I hate google maps

So i decided to do something about it

Google maps is ubiquitous nowadays: Everyone is using it. It is the de-facto1 standard in world-wide digital mapping.

This, is obviously not without praise: for years it has lead and innovated the space of online mapping providing lots of useful features, like the ability to switch on-the-fly between a political, topographic and satellite view, providing opening/closing times of locations to users, and MANY more, that i cannot possibly list here.

On the other end, your part of the deal has always been getting your every movement tracked and stored in some google server on the other side of the world. Most people are fine with all of this, as i've been for the greater part of my life.

But, as with anything in this techno-feudalist system, simply having access to everyone's whereabouts at any moment in time is not enough to feed the shareholders, they started selling products and advertisements live on the map.

The alternatives

With everyone else using it, and its «convenience», it is not very simple to ditch google maps and start using alternative cartography software, such as OpenStreetMap-based alternatives.

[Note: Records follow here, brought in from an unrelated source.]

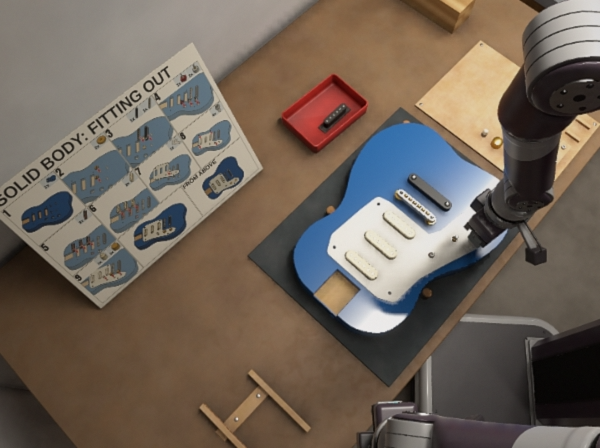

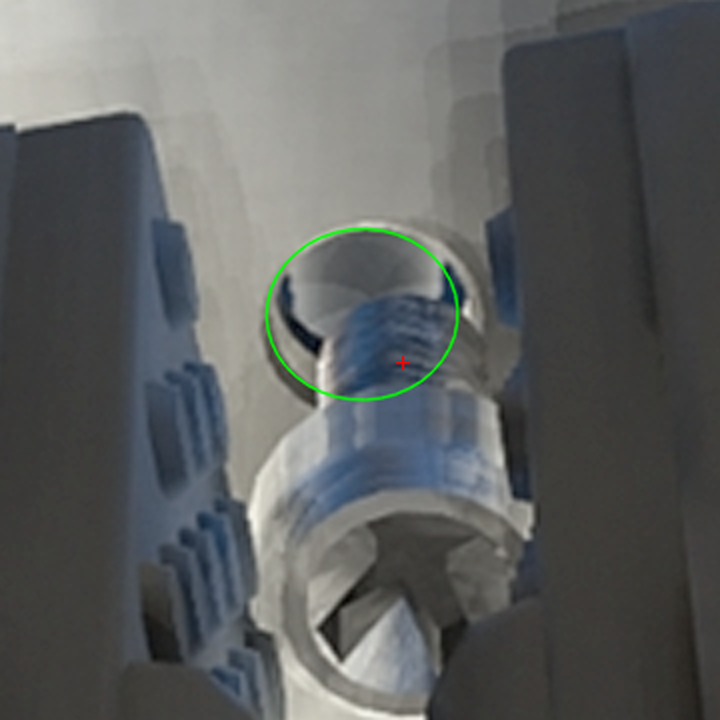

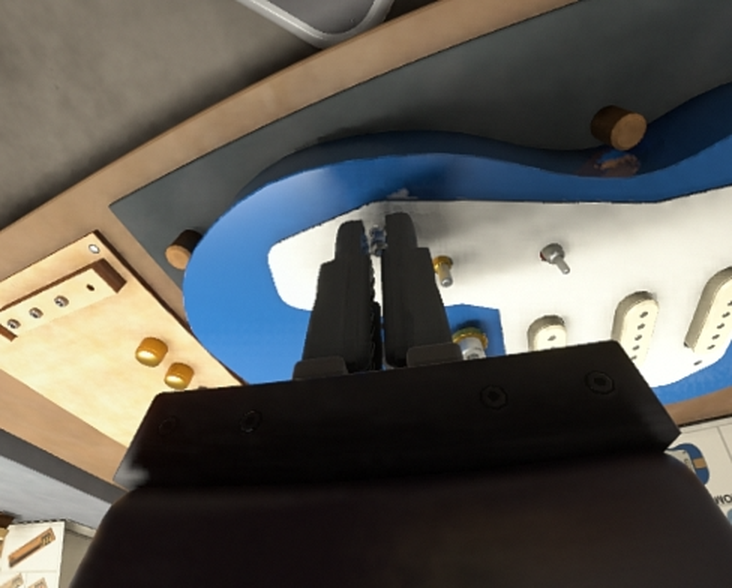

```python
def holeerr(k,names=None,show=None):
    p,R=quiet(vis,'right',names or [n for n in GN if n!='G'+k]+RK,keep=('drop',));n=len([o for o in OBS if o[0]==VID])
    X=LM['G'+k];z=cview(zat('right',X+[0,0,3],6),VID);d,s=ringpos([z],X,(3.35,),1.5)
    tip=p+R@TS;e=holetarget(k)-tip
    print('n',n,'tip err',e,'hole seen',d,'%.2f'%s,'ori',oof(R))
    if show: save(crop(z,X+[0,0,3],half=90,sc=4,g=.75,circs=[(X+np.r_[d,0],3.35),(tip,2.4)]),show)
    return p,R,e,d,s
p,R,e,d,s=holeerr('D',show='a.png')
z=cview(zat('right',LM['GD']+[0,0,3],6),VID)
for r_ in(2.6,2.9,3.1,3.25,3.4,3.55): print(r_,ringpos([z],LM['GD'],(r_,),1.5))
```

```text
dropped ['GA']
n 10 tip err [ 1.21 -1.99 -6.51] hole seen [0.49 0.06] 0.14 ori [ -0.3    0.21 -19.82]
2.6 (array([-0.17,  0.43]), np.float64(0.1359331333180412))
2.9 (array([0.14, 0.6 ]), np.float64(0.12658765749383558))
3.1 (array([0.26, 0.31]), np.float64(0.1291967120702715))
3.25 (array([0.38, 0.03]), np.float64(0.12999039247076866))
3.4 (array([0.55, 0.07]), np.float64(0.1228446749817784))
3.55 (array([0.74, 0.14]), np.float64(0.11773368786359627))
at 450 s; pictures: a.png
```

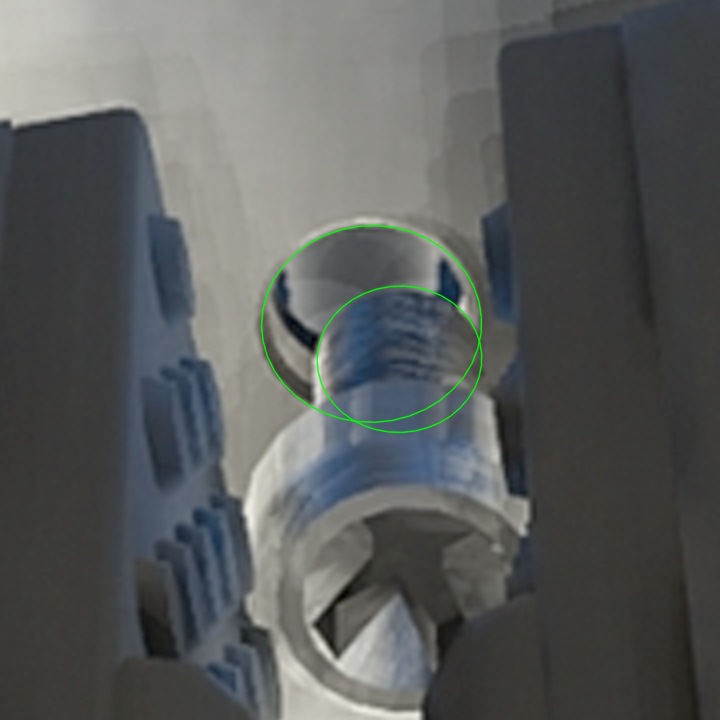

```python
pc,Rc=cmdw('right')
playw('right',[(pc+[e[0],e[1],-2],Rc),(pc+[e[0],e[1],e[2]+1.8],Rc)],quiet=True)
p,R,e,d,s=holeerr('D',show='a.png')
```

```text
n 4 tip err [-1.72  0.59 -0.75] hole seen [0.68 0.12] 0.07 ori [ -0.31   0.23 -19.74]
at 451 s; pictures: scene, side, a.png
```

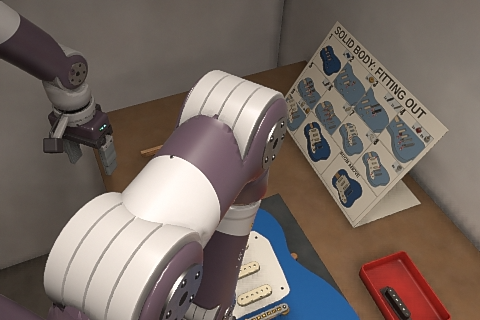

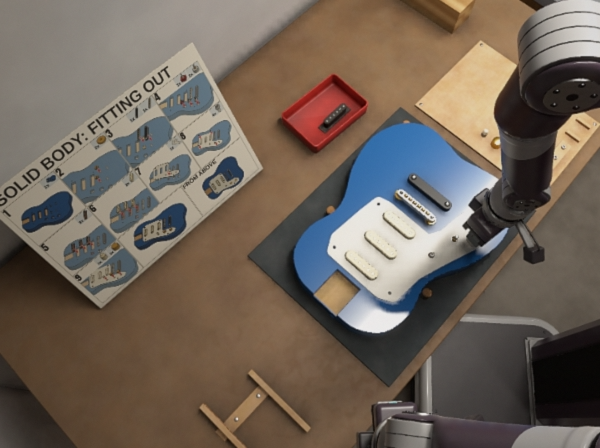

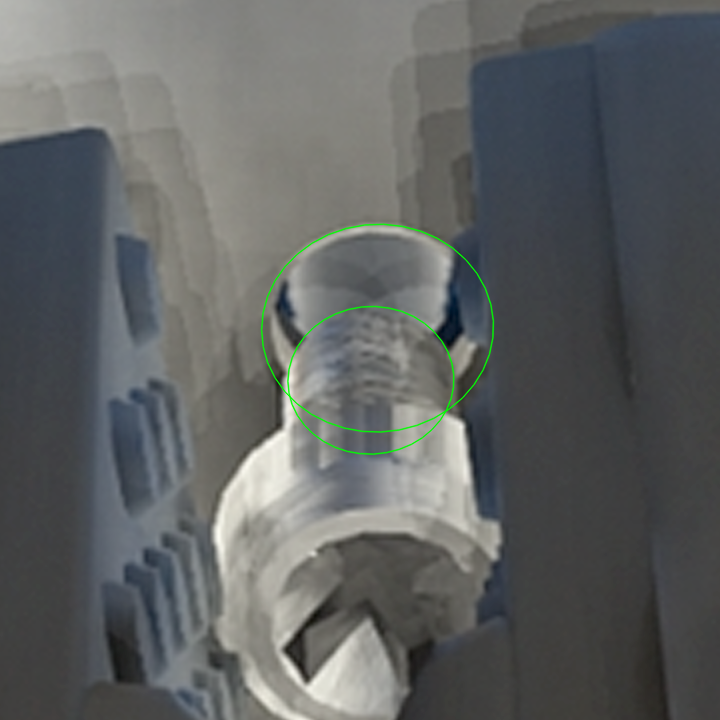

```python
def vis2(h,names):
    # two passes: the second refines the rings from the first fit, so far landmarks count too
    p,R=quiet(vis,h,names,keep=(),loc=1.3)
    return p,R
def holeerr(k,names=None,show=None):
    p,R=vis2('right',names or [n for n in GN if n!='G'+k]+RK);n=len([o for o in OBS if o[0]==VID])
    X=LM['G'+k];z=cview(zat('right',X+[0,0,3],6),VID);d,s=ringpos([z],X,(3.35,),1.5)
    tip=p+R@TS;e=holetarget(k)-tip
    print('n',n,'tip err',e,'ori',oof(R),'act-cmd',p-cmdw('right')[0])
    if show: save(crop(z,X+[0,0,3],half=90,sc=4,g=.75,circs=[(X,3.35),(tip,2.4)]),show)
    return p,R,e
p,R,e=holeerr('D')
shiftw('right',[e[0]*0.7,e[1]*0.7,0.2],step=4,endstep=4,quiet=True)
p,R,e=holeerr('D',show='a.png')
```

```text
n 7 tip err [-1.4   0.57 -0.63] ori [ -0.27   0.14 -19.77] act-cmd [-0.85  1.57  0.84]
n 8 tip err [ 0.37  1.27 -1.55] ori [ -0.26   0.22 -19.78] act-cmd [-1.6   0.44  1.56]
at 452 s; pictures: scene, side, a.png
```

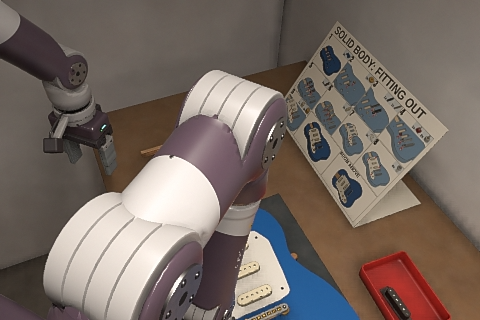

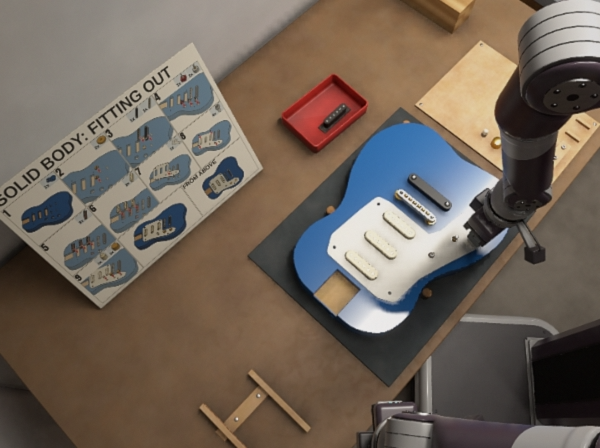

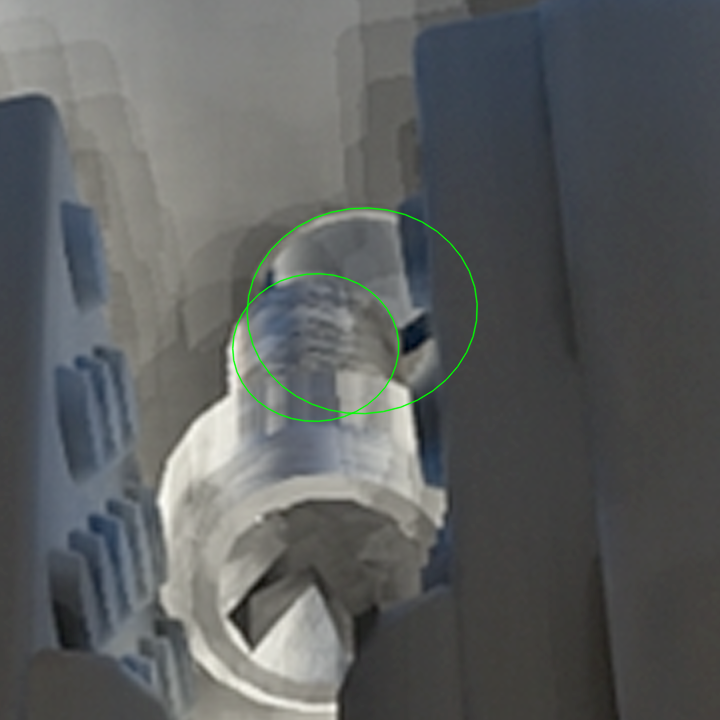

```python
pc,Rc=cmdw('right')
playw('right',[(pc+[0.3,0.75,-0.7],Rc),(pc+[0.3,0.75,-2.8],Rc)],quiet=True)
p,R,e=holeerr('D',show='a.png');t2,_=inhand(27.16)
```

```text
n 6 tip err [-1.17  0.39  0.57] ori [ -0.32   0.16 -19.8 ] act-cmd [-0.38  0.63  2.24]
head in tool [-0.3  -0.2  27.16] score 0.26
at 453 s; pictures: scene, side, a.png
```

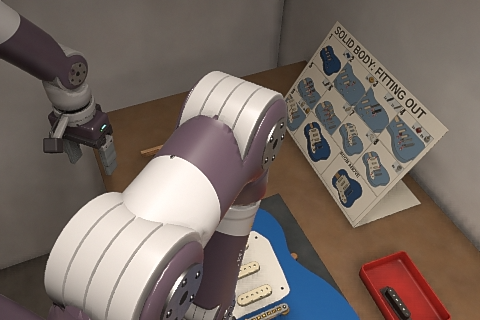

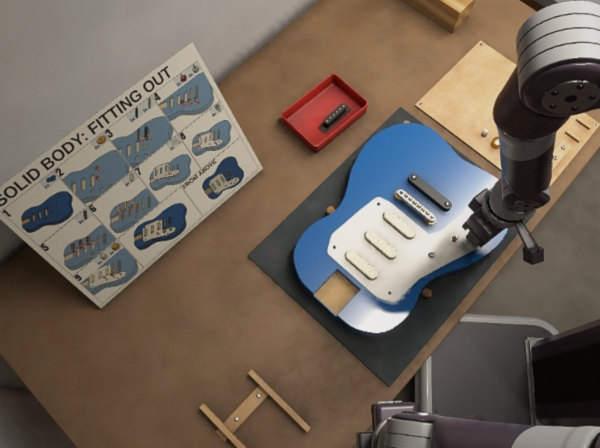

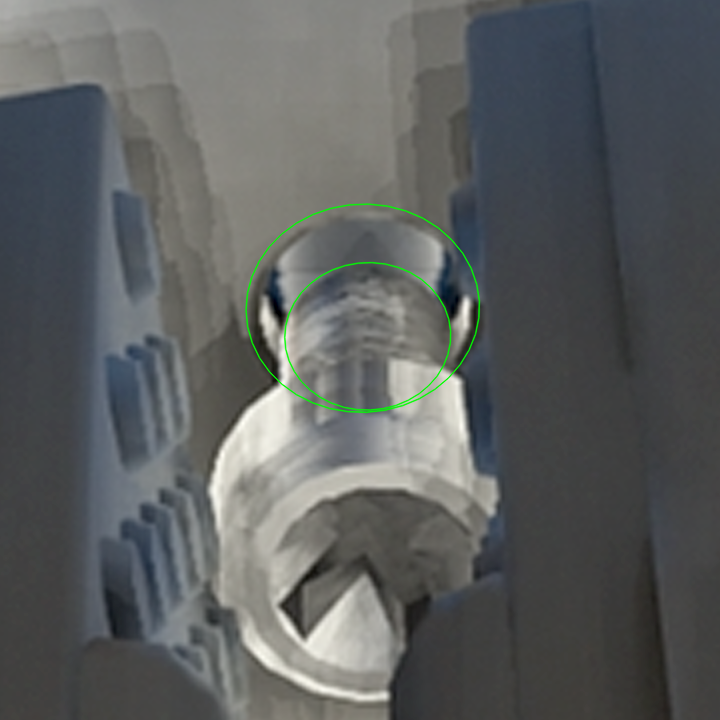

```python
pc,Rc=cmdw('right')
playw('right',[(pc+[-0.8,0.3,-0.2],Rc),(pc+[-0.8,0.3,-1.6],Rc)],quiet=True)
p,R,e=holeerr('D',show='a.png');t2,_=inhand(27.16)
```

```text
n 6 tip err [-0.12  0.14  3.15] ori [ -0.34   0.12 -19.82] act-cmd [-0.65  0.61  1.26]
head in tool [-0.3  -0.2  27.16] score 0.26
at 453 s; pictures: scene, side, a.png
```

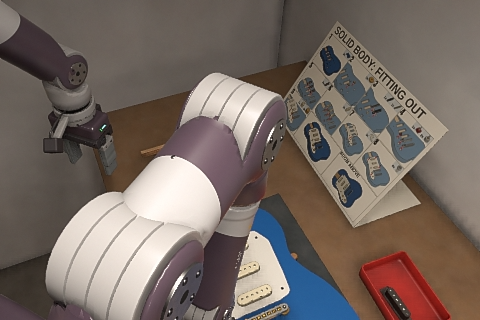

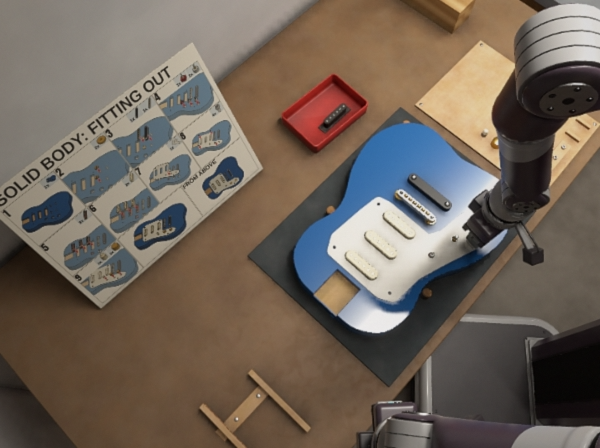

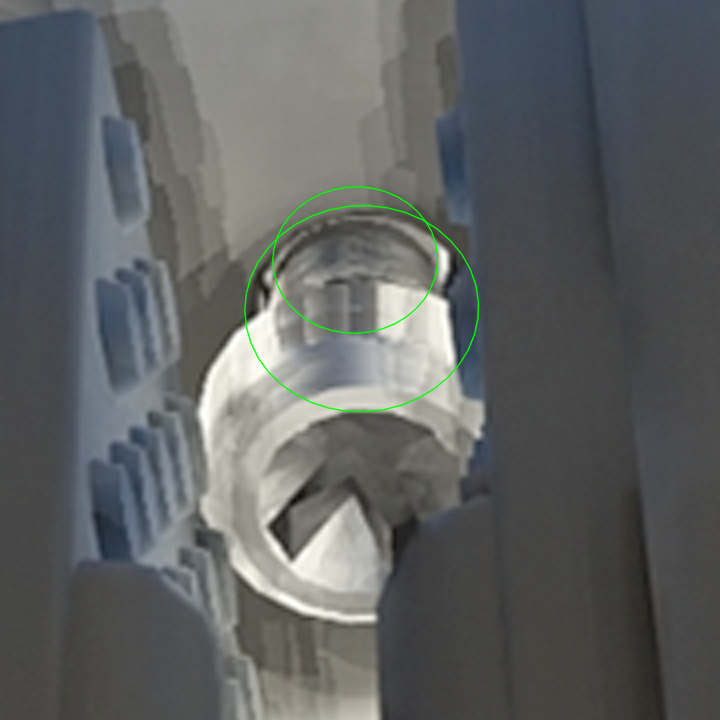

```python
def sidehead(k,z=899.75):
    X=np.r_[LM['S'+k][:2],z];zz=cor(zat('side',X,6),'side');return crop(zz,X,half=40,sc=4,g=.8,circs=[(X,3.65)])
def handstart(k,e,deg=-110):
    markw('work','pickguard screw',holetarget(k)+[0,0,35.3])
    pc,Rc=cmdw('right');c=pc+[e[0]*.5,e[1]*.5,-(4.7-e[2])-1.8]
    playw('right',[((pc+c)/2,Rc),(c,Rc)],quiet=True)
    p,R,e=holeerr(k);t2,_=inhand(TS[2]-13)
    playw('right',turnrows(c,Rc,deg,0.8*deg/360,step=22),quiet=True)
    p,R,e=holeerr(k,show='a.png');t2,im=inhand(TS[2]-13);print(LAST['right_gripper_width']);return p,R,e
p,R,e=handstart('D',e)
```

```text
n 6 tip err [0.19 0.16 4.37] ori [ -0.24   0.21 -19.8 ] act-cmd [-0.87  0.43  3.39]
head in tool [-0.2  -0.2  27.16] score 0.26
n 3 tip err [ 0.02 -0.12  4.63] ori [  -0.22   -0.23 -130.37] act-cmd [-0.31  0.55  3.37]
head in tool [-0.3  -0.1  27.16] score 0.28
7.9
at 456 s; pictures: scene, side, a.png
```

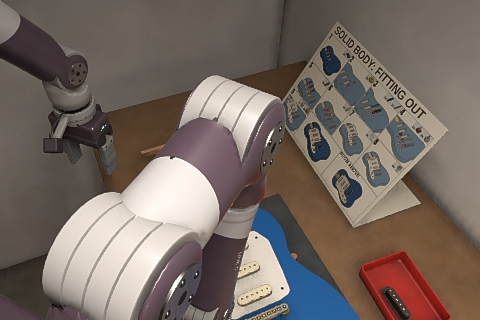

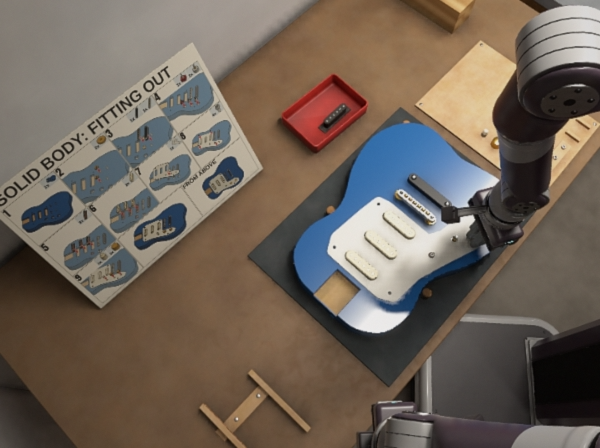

It is so ubiquitous that despite there being an open URI format2 that is supported on Android, virtually all applications use google maps URLs to share locations. Manually chopping up URLs to extract the coordinates is not fun at all, and recently became impossible after google laid some changes forcing users to be tracked from within their social circles.

This is a regular google maps URL3:

https://maps.google.com/maps/@46.2246019,9.5408571,153m/data=!3m1!1e3?entry=ttu&g_ep=EgoydDI2MDUAuS5wIKXMaZoASAFQAw%3D%3D

You can clearly see the coordinates in the URL above.

A while ago, they started redirecting users from maps.google.com to google.com. This makes it so if you're on the website and have shared your location to google maps through your browser, now anytime you're browsing the web, google maps has the permission to snoop on your location.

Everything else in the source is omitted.